Q: In 2004, Genentech moved business development out of the commercial side of its operations and placed it under Sue Desmond-Hellman, president of product development. Has that made a difference? What does it say about the way Genentech thinks of the role of business development?

A: I’m not sure how much it really matters where we are reporting, but it does tell you we emphasize scientific rationale and probability of approval much more than we emphasize market size. A strong underlying scientific rationale or a probability of approval will trump market size any time at Genentech, so it does tell you that.

Q: Do you see any problems with the way big pharma looks for deals?

A: A lot of pharmaceutical companies and biotechs look at an in-licensing opportunity and build a discounted cash-flow model and use risk-adjusted net present value as a measure of the attractiveness or financial viability of a deal. It’s really easy to get seduced by an incredibly large market with a low probability of success. You take a $10 billion opportunity and it has a 1 percent probability of success. One percent is still a big number. You can look at that and say, “Wow, I’ve accounted for all of the risk and this opportunity is still worth 1 percent of $10 billion. Therefore the opportunity is worth this and we should do the deal.” That’s just nonsense. If that’s your philosophy, you should just go out and buy lottery tickets.

Q: So is there anything good about the way big pharma does deals?

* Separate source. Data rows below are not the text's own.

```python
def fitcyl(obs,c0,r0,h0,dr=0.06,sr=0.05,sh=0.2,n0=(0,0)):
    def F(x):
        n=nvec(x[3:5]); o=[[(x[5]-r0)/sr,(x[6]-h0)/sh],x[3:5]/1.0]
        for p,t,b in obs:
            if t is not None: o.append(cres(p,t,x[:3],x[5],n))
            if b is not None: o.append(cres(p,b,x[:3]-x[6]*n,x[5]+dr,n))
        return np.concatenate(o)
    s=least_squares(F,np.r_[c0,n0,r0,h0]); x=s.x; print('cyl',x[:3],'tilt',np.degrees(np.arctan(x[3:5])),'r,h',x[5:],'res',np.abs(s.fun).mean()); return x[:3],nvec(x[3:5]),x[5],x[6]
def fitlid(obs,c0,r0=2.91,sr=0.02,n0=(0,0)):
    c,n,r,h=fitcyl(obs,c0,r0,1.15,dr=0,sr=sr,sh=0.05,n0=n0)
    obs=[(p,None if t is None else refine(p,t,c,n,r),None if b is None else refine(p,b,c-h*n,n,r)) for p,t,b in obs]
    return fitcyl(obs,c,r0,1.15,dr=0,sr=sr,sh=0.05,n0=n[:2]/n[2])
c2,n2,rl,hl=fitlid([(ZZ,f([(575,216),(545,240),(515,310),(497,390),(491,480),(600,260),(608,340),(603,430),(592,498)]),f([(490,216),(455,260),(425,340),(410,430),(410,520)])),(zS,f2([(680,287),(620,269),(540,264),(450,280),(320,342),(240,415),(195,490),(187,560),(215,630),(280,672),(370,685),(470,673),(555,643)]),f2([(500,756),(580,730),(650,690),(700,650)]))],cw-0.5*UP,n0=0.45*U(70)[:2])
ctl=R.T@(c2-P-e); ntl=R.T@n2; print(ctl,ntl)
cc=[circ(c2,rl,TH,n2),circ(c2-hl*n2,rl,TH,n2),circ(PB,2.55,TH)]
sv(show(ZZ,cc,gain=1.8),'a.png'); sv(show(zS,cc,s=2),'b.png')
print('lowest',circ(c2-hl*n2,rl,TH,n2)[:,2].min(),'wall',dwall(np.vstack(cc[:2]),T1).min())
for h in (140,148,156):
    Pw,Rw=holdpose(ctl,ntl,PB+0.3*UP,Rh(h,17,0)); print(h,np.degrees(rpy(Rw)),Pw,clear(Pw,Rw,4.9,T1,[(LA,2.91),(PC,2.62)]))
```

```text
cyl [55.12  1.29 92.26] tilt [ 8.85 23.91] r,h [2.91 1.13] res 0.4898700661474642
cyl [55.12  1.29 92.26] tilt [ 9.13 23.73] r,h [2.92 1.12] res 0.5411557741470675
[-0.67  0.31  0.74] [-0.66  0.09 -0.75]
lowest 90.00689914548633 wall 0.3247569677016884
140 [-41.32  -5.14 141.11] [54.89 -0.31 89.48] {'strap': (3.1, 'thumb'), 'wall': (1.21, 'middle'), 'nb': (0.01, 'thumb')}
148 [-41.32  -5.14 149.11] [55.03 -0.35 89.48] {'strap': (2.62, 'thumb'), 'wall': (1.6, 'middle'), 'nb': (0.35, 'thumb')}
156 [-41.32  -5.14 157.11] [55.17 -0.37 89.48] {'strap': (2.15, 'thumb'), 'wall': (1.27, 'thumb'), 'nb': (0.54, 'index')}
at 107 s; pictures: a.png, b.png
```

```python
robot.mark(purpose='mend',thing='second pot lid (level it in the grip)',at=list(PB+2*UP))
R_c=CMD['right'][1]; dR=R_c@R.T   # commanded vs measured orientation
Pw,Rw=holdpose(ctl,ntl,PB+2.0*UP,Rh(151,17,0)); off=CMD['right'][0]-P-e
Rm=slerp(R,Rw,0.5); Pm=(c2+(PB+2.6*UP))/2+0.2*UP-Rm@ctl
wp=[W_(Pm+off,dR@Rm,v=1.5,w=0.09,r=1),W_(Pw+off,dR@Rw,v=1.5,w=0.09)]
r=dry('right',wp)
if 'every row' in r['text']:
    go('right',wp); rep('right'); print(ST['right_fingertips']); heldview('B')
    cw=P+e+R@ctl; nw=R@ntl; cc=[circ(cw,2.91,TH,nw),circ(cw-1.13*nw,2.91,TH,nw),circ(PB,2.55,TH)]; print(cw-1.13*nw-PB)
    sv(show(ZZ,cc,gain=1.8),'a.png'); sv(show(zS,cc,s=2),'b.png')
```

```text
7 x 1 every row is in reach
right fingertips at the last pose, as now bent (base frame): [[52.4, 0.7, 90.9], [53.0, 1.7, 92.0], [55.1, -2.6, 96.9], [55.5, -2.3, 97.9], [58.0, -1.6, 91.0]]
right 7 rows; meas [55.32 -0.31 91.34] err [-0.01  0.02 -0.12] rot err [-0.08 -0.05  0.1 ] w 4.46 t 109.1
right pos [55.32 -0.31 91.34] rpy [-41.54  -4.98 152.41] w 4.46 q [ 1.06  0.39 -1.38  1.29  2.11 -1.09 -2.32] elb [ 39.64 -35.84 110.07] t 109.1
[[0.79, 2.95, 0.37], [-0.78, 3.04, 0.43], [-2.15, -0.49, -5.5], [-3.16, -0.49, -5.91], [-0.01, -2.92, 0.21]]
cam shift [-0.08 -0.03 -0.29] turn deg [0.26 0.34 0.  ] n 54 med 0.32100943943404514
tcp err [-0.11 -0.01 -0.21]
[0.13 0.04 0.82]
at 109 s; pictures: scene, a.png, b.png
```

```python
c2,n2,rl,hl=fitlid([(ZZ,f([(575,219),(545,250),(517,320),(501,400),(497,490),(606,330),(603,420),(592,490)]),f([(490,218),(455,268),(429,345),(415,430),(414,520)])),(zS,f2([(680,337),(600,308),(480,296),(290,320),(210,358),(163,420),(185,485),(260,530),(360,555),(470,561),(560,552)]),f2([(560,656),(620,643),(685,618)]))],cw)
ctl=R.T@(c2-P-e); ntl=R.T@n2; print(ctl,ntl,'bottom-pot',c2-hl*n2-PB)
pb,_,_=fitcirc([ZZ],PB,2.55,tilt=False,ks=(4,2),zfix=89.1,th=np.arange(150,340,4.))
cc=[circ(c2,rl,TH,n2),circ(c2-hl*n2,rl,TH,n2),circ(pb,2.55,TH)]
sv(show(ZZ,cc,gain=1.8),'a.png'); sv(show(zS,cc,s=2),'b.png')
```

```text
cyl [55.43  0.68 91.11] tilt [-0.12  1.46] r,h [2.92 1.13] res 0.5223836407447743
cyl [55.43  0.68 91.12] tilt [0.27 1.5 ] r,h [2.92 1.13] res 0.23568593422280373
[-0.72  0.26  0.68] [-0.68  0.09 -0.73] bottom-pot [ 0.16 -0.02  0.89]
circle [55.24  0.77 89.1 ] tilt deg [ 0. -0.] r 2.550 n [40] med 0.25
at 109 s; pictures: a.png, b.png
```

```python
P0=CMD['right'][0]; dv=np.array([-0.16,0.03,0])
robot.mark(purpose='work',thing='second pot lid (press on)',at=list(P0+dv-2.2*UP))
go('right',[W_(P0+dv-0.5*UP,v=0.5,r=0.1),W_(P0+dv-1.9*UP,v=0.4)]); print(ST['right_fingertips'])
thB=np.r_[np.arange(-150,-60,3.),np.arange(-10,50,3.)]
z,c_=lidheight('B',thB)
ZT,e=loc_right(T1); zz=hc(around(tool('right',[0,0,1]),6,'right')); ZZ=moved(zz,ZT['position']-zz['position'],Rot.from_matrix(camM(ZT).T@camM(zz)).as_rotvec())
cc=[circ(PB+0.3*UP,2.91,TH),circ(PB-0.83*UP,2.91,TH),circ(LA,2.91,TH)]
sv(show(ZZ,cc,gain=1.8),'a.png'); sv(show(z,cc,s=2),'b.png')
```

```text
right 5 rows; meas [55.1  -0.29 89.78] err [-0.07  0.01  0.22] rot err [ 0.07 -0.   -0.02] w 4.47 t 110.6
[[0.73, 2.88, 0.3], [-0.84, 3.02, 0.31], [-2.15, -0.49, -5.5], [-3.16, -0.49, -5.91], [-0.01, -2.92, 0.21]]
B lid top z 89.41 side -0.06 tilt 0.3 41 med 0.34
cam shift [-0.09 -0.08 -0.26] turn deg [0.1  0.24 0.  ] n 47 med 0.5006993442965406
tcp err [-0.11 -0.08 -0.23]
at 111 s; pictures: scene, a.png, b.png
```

A: I talked about how closely integrated I am with my internal customers. We’re able to do that because we’re all right here in South San Francisco. When I was at Rhone-Poulenc Rhorer and Aventis, I had internal customers in Hayward, California; Bridgewater, New Jersey; Collegeville, Pennsylvania; London, England; and Paris, France. You just can’t be as well integrated when you are spread out like that, so it’s a real advantage to be here.
The other advantage I have is not an internal, but an external factor. Genentech today has an incredibly valuable brand image that we can leverage and we are really trying to do that where ever we can. We have a really great reputation for science. We have a really good success record in development. This is an industry where more projects fail than succeed. Our success rates are probably beating the industry average and that’s how I compete with companies that are willing to offer bigger deal terms on the front end. If you just look at near-term compensation, someone will be willing pay more than I will. But if you look at the long-term value of the opportunity, and if you factor in our higher-than-average success rates at getting our products approved, than I can make a credible argument that I can bring a higher probability of success and that will bring a higher long-term value to my collaborators.

Q: The venture capitalist Rod Ferguson, who was one of your predecessors, has talked about a “Genentech discount,” the idea that the value of doing a deal with Genentech is so validating and boosts a company’s stock price so much that Genentech is able to get a better price than someone else. Do you think that exists today?

A: I’m not particularly fond of a “Genentech discount.” The way Rod would describe it-and it may have been that way in the past-would be negotiating the price of a deal and then saying, “Now give me the Genentech discount.” We don’t do that. Our style is much more to start at the beginning of the discussions and make the argument I just made to you. So I’d call it a “Genentech premium”-a premium of value we bring to our collaborators based on the fact that we have a better-than-industry-average rate of successfully developing molecules, and make that argument with real data.